3.1.4. FE-SEM and TEM analysis. FE-SEM analysis was performed to obtain information on surface morphology of prepared catalyst.³⁷ FE-SEM images of pure AC displayed in the Fig. 4(a)–(c) demonstrated thick structures with smooth with regular pore structure.⁴² Such a distinctive structure permits the activated carbon to have both high pore volume and large specific surface area. On the other hand, deposition of ferrocene on the AC resulted in coarse and irregular surface morphology (Fig. 4(d)–(f)). The regular pore structure observed in AC was destroyed. This may be due to ferrocene deposition in the pores of the activated carbon which resulted in the increase in the pore size.⁵⁴

Fig. 4 FE-SEM analysis of (a)–(c) pure AC and (d)–(f) FC/AC and TEM analysis of (g)–(l) FC/AC.

TEM analysis of FC/AC was performed to further confirm the morphology and the results are represented in Fig. 4(g)–(l). The TEM images of the FC/AC catalyst clearly demonstrated presence of ferrocene over activated carbon. The images were captured at different magnifications which clearly showed proper dispersion of ferrocene over support.
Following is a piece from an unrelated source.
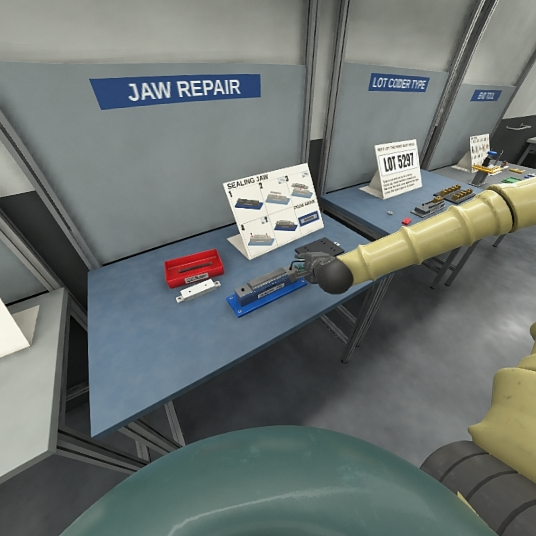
The explanation is supported by the literature reports.^55–57

Further, EDAX analysis (Fig. 5(a)) confirmed the expected elements in the FC/AC catalyst which were present in the stoichiometric amount. Additionally, the ferrocene was uniformly distributed over the AC surface as could be observed from mapping analysis (Fig. 5(b)).
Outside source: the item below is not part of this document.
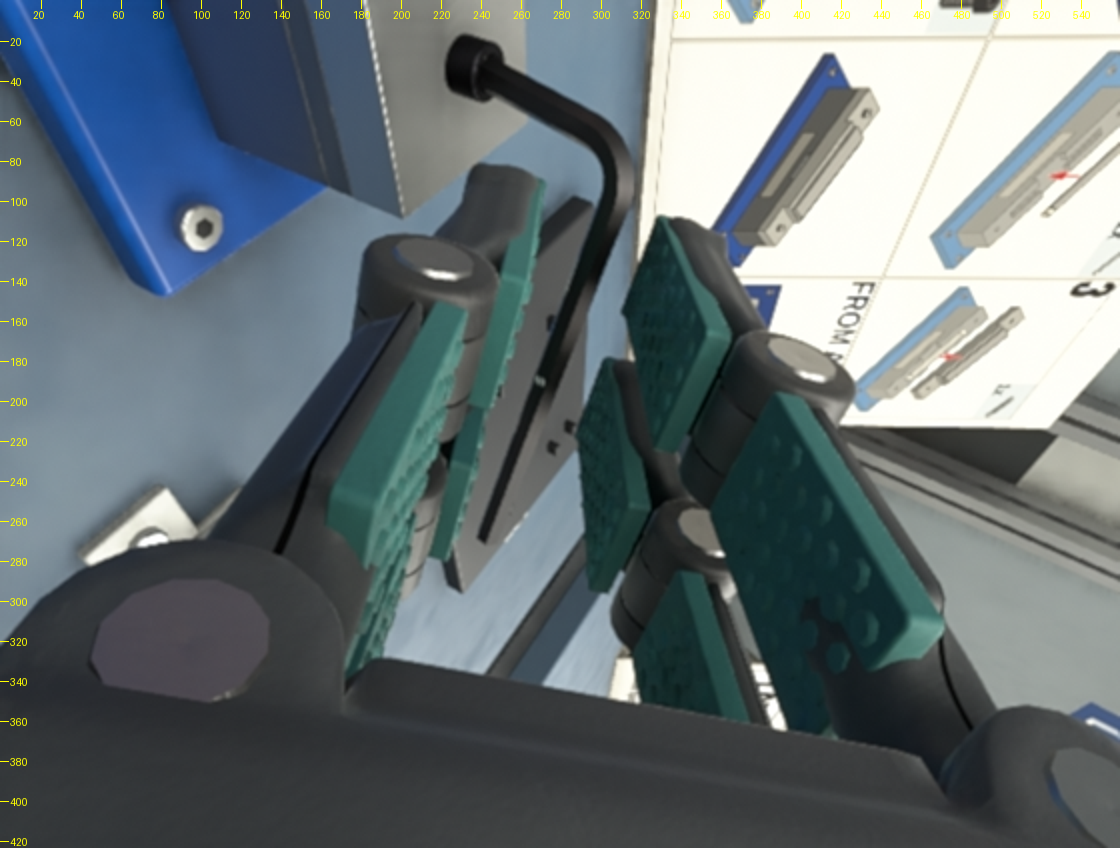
Fig. 5 (a) EDAX and (b) mapping analysis of FC/AC.

3.1.5. XPS analysis. The XPS analysis of FC/AC catalyst was performed and the results are displayed in Fig. 6. Fig. 6(a) corresponds to the survey spectrum of FC/AC which confirmed the presence of expected elements such as C, Fe, and O present in the catalyst. Fig. 6(b) displayed the deconvoluted spectrum of Fe2p with a prominent peak at 711.8 eV which could be ascribed to Fe²⁺ arising due to existence of divalent central Fe atom bound to two cyclopentadienyl (C_p) rings.^45,58,59 Further, the peaks at 284.5 eV and 532.2 eV observed in the survey spectrum (Fig. 6(a)) could be related to C1s and O1s atoms, respectively, which suggested the presence of activated carbon.

Fig. 6 (a) Survey spectrum of FC/AC, deconvulated spectra of (b) Fe2p, (c) O1s and (d) C1s.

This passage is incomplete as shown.